Alfred Mongy (1840–1914) was a French engineer. He was born on March 21, 1840, in Lille, and died June 30, 1914. He was actively involved in the development of Lille, particularly in the field of urban transport.

==Biography==

Alfred Mongy was born March 21, 1840, at Lille in the neighborhood of Treille in Old Lille.
Coming from a modest family but being a brilliant student, he entered the municipal services in his hometown aged 20 years in 1860 with the vision of a grand boulevard that would allow urban sprawl outside the ramparts of Lille. The mayor of Lille at the time, Augustus Richebé refused to support the project. He directed the construction of many public buildings (schools, institutes, university buildings), and the restoration of the Porte de Paris.

Mongy left the municipal services in 1896 and began an independent engineer after four years at the prefectural services.
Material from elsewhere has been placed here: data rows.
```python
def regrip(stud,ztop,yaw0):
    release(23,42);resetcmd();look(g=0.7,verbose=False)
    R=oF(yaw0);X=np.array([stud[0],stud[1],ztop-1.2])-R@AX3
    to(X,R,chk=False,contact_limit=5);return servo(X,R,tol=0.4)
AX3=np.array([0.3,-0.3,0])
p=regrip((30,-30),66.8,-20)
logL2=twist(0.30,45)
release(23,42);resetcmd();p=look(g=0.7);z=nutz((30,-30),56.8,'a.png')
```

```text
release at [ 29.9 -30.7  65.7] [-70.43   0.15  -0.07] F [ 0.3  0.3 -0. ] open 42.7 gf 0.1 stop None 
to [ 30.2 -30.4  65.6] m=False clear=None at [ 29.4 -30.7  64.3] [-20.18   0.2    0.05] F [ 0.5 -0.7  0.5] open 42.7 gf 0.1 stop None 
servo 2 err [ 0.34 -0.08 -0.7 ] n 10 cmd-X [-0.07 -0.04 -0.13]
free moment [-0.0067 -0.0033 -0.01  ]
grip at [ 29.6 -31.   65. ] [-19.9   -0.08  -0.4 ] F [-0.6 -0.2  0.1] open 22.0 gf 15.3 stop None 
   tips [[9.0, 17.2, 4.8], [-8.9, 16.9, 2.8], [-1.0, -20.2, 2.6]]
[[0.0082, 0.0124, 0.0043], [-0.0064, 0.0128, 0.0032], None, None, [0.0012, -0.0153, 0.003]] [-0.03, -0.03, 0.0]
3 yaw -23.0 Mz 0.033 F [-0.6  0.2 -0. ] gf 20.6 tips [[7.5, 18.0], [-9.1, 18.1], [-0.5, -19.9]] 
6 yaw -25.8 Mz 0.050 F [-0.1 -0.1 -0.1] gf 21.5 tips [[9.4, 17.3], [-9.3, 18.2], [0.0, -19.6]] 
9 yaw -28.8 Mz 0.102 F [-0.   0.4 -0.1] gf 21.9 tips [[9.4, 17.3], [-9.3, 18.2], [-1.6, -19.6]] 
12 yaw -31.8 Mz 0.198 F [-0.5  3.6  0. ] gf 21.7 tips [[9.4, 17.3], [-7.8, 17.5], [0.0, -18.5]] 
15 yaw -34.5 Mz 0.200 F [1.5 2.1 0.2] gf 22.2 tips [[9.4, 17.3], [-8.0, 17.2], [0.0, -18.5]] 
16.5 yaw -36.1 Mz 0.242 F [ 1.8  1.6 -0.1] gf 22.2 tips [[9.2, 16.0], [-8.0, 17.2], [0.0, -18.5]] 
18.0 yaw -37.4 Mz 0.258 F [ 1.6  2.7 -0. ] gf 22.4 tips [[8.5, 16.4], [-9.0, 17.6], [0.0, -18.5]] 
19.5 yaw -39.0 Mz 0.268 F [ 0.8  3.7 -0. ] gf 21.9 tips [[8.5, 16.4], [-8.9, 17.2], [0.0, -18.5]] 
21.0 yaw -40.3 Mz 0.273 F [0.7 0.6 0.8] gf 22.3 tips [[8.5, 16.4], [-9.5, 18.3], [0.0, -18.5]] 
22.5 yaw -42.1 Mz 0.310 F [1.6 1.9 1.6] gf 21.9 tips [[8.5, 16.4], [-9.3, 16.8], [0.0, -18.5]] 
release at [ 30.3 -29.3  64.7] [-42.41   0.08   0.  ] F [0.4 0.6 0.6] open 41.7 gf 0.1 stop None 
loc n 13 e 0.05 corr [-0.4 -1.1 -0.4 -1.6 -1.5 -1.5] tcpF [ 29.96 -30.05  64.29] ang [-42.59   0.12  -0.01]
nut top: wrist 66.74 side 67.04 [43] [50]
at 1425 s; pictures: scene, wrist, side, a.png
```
With Arthur Stoclet he pioneered a great project: the breakthrough Grand Boulevard between Lille, Roubaix and Tourcoing. Alfred Mongy is one of the founders in 1900 of the Tramways Company and Northern Railways, which implements the construction of the Grand Boulevard Lille-Roubaix-Tourcoing. The project opened on December 5, 1909, with a Boulevard 50 m wide. This boulevard consisted of two lanes, designed by engineer Leo Francq. An electric tram ran along the boulevard that quickly became nicknamed "Mongy." Many changes have been made but two lines of Mongy still exist now with some updates to critical underground passages.